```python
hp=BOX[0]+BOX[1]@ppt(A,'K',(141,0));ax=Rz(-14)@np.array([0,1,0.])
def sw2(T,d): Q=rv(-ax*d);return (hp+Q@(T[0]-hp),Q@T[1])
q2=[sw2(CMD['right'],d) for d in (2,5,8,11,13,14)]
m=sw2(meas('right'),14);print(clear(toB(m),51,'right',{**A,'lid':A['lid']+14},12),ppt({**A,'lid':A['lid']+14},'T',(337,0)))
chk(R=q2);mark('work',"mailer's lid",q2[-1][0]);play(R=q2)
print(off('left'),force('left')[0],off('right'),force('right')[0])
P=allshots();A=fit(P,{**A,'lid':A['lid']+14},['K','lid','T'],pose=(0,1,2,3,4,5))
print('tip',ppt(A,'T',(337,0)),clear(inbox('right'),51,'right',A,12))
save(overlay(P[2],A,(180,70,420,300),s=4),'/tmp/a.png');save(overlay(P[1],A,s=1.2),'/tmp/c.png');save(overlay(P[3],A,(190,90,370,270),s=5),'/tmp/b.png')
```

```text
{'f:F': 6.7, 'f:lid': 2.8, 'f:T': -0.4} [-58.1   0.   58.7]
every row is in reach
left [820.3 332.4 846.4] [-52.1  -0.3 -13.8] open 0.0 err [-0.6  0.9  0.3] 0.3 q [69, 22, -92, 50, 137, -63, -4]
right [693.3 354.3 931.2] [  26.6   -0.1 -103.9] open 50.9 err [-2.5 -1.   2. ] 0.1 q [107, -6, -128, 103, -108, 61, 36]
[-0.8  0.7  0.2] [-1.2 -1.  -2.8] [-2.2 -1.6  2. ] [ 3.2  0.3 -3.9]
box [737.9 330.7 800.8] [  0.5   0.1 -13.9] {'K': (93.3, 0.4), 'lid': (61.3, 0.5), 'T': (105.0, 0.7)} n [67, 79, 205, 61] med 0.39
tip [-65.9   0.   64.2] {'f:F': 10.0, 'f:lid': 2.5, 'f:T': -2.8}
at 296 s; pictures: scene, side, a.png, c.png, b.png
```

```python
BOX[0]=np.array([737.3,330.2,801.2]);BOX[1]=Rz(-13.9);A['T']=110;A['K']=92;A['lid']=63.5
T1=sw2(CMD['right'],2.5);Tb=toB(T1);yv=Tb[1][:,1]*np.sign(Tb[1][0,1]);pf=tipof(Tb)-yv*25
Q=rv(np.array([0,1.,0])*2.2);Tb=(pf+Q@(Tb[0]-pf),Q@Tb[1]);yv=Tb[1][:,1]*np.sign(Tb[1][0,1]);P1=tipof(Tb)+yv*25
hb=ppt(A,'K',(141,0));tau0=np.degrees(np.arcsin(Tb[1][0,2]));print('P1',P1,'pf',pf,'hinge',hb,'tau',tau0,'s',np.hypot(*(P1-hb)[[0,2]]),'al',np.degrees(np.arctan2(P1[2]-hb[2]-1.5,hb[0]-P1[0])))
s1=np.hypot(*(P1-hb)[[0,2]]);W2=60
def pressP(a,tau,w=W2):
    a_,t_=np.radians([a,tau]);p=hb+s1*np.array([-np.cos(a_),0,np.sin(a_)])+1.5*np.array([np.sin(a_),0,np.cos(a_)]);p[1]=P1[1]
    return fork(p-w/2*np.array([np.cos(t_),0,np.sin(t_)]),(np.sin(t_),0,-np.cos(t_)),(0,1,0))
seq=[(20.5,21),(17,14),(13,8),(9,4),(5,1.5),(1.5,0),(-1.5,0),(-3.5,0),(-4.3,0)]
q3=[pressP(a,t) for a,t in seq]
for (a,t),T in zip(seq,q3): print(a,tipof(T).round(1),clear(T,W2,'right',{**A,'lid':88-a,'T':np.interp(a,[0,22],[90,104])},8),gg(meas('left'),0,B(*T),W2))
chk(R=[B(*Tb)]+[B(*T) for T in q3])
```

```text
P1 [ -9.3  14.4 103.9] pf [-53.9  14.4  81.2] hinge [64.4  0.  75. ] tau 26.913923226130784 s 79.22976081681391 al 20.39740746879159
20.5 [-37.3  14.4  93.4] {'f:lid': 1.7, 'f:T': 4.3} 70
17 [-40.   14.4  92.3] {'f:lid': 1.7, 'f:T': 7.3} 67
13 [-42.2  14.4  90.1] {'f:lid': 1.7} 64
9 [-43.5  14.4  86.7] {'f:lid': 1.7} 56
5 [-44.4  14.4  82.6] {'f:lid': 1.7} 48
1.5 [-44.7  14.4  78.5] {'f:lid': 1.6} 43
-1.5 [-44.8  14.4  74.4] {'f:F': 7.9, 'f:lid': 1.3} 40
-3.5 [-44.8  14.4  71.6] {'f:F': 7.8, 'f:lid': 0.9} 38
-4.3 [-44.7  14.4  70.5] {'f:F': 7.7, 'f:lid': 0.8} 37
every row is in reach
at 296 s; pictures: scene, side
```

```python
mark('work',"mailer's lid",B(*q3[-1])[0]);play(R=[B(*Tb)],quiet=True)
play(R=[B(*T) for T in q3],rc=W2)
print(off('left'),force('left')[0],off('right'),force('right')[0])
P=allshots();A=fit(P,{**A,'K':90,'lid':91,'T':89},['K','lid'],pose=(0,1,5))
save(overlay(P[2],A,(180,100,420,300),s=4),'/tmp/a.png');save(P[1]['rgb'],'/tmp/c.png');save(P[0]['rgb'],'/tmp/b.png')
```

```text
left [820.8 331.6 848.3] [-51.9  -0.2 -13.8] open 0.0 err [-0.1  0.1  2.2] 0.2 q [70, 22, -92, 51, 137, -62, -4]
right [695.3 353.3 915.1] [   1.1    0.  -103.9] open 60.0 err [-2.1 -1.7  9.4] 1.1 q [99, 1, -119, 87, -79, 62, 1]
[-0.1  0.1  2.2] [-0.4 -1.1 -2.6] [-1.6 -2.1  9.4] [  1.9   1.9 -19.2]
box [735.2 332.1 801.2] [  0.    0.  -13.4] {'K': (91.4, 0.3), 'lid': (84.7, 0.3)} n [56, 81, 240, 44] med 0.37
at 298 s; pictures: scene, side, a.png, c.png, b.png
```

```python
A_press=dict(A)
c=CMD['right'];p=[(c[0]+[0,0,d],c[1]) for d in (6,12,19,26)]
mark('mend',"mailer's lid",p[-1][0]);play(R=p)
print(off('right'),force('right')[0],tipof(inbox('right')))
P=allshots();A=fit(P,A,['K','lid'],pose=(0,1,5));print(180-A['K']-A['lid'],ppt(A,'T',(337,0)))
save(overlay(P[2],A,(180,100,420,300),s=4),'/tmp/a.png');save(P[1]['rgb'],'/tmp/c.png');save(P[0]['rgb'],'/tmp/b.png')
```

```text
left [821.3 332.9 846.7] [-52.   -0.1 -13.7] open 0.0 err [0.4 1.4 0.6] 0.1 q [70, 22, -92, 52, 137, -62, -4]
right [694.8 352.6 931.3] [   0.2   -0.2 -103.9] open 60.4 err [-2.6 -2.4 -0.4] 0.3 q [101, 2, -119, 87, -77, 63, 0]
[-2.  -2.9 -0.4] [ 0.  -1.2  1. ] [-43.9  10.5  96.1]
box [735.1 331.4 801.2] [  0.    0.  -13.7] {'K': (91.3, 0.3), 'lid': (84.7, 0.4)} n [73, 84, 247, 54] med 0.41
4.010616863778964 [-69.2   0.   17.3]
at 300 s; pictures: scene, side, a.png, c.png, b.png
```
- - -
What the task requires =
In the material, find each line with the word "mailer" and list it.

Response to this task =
chk(R=q2);mark('work',"mailer's lid",q2[-1][0]);play(R=q2)
mark('work',"mailer's lid",B(*q3[-1])[0]);play(R=[B(*Tb)],quiet=True)
mark('mend',"mailer's lid",p[-1][0]);play(R=p)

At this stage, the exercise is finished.